The Boom of the United States Economy (1949-1959)


The debate will center on the decade from 1949 and 1959, when the United States of America encountered numerous hurdles as it worked to establish worldwide economic dominance. This period was defined by the end of the Second World War, which saw many European countries slip into recession, with the exception of the United States, which was experiencing an economic boom. According to Kozmetsky and Yue (2005), this boom was known as the "golden period" because it encouraged the increasing rate of growth of capitalist concepts. The existence of Bretton Woods' monetary system resulted in a thriving economic situation in the country; the best economic period in the United States' history. However, this was short lived since this system collapsed in the 1970s. Some of the factors that facilitated this boom include oil, trading and stock market stability. Additionally, export of automobiles was also a great boost to the revenue of the country.


The Gross Domestic Product (GDP) Growth


The gross domestic product of the USA rated around 5% since its economy was built and managed under capitalist ideas (Kozmetsky & Yue, 2005). The increments rate was great enough to be noticed; this is due to the fact that other governments in Europe and the rest of the world were struggling to meet the needs of their citizens and did not have ways and means of improving this status. The country experienced a balance in productivity of its citizens, exports, and imports which kept the GDP at a stable state.
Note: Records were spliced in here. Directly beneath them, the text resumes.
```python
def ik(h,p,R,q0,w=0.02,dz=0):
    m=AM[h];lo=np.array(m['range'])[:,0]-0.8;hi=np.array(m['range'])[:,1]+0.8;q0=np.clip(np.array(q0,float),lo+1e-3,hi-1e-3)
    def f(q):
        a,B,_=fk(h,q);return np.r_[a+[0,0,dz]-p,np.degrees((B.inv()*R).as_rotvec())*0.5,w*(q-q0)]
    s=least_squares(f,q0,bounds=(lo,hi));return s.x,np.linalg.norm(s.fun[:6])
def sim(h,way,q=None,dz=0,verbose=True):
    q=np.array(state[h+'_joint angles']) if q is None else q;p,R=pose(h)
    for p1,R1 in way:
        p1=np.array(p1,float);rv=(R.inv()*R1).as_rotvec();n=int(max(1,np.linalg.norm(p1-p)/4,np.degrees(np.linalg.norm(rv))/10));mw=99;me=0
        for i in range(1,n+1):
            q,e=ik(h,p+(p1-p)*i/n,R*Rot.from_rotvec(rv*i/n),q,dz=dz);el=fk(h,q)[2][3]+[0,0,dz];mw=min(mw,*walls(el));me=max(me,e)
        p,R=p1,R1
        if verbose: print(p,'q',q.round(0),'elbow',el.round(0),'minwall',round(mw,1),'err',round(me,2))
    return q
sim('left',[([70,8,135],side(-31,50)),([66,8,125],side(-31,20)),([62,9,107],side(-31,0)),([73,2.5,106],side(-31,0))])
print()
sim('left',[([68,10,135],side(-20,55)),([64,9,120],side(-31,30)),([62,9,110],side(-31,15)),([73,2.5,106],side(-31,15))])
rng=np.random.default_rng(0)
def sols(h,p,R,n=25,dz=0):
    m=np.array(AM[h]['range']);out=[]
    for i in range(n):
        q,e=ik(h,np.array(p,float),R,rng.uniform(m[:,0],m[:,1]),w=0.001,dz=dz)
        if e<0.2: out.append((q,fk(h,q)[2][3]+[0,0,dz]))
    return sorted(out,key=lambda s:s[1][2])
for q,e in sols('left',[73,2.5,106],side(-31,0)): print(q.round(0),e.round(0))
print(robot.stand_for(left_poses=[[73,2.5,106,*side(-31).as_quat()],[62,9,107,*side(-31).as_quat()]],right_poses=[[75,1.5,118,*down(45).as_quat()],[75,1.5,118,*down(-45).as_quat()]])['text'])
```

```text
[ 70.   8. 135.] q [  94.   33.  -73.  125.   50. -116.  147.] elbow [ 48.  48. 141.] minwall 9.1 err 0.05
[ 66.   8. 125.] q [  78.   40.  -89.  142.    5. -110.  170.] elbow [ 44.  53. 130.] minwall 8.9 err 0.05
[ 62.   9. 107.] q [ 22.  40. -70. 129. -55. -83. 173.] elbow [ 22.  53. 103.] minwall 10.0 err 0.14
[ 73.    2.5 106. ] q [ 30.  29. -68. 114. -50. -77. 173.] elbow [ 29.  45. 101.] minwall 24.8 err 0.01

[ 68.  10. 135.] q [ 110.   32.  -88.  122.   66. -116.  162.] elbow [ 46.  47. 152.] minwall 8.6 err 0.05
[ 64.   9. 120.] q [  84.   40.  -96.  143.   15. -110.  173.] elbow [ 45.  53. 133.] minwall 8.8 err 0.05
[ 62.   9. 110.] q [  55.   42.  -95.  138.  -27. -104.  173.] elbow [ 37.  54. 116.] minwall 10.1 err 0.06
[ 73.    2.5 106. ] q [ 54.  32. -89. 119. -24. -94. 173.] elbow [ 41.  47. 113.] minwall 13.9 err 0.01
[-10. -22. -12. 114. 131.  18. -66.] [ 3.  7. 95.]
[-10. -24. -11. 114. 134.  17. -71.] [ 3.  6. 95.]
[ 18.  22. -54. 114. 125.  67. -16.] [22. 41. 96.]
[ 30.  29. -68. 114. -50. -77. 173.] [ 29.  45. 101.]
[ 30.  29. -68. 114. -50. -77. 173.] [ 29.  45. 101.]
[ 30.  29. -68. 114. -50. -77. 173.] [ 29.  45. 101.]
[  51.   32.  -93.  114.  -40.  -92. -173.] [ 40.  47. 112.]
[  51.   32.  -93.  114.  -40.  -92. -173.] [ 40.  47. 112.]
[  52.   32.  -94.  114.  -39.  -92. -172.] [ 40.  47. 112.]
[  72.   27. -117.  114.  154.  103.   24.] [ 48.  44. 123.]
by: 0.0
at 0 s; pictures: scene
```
Statistical data indicated that there was a decline in the economic growth with the GDP rising at the rate of 0.9% since 1950 (Zhong, 2010).


The Unemployment Rate during the Boom


The rate of unemployment during this decade stood at 2.50%, which was far much better compared to the today's rate of 5.0% (Kozmetsky & Yue, 2005). These scales depict the real changes that have occurred over time even though there are factors such as the increase in population that can't be kept constant with time. To solve this challenge, the government has over the years developed, formulated, and implemented several policies to help the youths. Some of this includes the provision of funds to the unemployed youths in order for them to sustain their lives as well as those of their close relatives (Musacchio & Lazzarini, 2014). The inflation rate in the country is unpredictable due to its ever-changing nature, even though it stood at 7% during the decade under discussion, brought by the simultaneous increase in the value of the dollar (Kozmetsky & Yue, 2005). Government's efforts to curb this situation included balancing the stock market and implementing capitalism ideas in the country's market. Capitalism was one of the strongest strategies that could aid the federal government to deal with the inflation situation, which attracted many research studies hence promoting criticism (Kozmetsky & Yue, 2005).
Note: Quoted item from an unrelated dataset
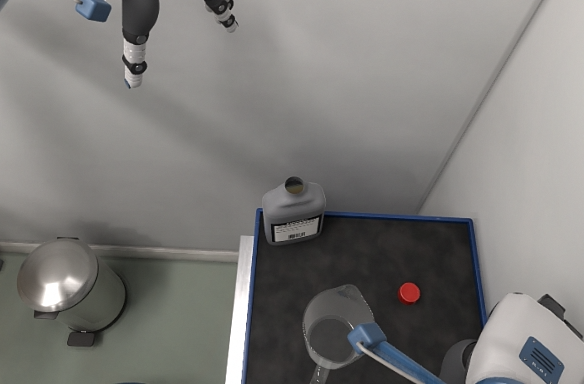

The Impact of Dollar Instability on Interest Rates


The unpredictable nature of the dollar had a great impact on the interest rates which influence global trade. During the mid-1950s the dollar was inconstant; this was due to its rising and falling nature at some time. Stability of the dollar significantly influences investments, borrowing, and bond buying. At the end of the 1950s, the interest rate rose to about 4% which was really disturbing since it could lead to increased inflation levels and decline in investment if a new strategy was not initiated to control it (Kozmetsky & Yue, 2005).

References


Gillon, S., & Matson, C. (2013). The American Experiment: A History Of The United States. Boston: Wadsworth Cengage Learning.
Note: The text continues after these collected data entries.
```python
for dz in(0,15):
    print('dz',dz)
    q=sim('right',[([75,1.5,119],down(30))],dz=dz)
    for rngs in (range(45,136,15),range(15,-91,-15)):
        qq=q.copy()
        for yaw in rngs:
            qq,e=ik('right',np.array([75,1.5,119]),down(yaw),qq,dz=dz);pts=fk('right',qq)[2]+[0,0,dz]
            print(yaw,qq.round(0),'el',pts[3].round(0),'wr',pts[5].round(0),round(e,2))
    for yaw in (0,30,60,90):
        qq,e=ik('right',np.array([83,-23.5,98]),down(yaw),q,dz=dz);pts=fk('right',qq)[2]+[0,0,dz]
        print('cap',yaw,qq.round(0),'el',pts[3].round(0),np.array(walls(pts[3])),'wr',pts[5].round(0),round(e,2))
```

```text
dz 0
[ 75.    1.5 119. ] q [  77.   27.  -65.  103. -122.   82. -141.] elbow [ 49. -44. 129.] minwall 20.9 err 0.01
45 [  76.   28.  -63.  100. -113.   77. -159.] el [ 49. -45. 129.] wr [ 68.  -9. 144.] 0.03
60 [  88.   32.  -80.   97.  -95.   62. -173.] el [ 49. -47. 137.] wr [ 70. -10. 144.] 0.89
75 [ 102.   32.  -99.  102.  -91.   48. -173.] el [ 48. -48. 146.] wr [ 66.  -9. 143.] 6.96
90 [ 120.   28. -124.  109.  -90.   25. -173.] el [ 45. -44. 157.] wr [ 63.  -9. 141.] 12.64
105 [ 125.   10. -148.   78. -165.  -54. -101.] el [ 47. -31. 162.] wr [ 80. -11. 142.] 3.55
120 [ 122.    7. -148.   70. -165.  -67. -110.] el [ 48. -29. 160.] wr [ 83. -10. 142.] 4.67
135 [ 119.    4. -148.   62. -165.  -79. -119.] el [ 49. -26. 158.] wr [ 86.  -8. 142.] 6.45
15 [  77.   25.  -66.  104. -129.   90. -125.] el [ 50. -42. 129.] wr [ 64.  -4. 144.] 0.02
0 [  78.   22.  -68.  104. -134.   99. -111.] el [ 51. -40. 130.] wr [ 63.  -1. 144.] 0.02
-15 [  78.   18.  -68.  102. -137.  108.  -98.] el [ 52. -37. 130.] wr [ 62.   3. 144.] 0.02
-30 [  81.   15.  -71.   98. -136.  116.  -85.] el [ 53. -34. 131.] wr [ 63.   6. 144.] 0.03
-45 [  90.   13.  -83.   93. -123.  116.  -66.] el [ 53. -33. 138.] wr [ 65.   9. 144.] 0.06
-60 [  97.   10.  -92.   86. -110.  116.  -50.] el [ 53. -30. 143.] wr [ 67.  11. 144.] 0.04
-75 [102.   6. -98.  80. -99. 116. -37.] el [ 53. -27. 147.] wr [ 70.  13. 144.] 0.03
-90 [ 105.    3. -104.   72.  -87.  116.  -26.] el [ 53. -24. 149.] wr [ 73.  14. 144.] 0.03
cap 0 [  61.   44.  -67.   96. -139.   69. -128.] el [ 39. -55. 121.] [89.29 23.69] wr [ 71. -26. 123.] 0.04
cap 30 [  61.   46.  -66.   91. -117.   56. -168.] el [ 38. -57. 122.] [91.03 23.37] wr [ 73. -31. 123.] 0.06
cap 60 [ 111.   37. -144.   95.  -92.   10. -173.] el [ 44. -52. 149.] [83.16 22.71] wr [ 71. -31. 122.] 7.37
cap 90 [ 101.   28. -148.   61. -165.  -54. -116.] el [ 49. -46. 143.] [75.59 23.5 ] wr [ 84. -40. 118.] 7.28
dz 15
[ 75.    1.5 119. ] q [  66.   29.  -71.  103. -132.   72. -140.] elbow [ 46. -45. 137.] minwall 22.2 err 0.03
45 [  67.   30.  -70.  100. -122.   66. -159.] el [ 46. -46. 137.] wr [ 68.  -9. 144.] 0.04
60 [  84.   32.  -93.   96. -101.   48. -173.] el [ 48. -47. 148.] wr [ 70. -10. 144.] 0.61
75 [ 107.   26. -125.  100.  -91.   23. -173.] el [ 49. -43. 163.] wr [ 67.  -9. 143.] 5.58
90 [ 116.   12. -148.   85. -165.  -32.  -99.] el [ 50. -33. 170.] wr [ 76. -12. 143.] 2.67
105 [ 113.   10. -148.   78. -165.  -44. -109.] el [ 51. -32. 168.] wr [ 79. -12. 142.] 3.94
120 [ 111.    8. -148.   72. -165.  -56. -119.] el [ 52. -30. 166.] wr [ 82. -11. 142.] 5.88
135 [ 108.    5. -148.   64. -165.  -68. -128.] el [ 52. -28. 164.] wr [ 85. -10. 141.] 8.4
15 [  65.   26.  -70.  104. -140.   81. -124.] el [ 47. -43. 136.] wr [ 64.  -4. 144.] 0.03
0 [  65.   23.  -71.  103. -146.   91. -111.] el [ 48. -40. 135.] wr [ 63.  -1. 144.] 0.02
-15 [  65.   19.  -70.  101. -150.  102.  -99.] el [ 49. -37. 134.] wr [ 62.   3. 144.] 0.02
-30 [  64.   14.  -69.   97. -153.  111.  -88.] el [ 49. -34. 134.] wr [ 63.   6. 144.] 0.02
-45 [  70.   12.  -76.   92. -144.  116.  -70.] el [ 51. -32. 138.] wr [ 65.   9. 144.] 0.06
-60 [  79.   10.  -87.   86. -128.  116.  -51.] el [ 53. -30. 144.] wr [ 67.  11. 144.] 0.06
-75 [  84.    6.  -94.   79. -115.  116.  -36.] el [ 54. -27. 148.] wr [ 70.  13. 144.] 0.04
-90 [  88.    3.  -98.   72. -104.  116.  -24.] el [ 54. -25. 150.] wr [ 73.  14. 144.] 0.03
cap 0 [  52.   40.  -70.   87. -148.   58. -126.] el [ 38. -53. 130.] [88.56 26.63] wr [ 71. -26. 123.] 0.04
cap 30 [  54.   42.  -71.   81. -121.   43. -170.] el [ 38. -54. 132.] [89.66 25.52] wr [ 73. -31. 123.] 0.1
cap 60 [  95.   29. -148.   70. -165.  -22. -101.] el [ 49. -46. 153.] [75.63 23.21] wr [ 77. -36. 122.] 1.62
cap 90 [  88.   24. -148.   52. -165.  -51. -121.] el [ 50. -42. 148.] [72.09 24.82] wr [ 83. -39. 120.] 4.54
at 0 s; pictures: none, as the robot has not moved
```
Kozmetsky, G., & Yue, P. (2005). The Economic Transformation Of The United States, 1950-2000: Focusing On The Technological Revolution, The Service Sector Expansion, And The Cultural, Ideological, And Demographic Changes. West Lafayette, Ind: Purdue Univ. Press.


Musacchio, F., & Lazzarini, S. (2014). Reinventing State Capitalism: Leviathan In Business, Brazil And Beyond.


Zhong, Y. (2010). The Economic Theory Of Developing Countries' Rise: Explaining The Myth Of Rapid Economic Growth In China. Lanham U.A: Univ. Press Of America.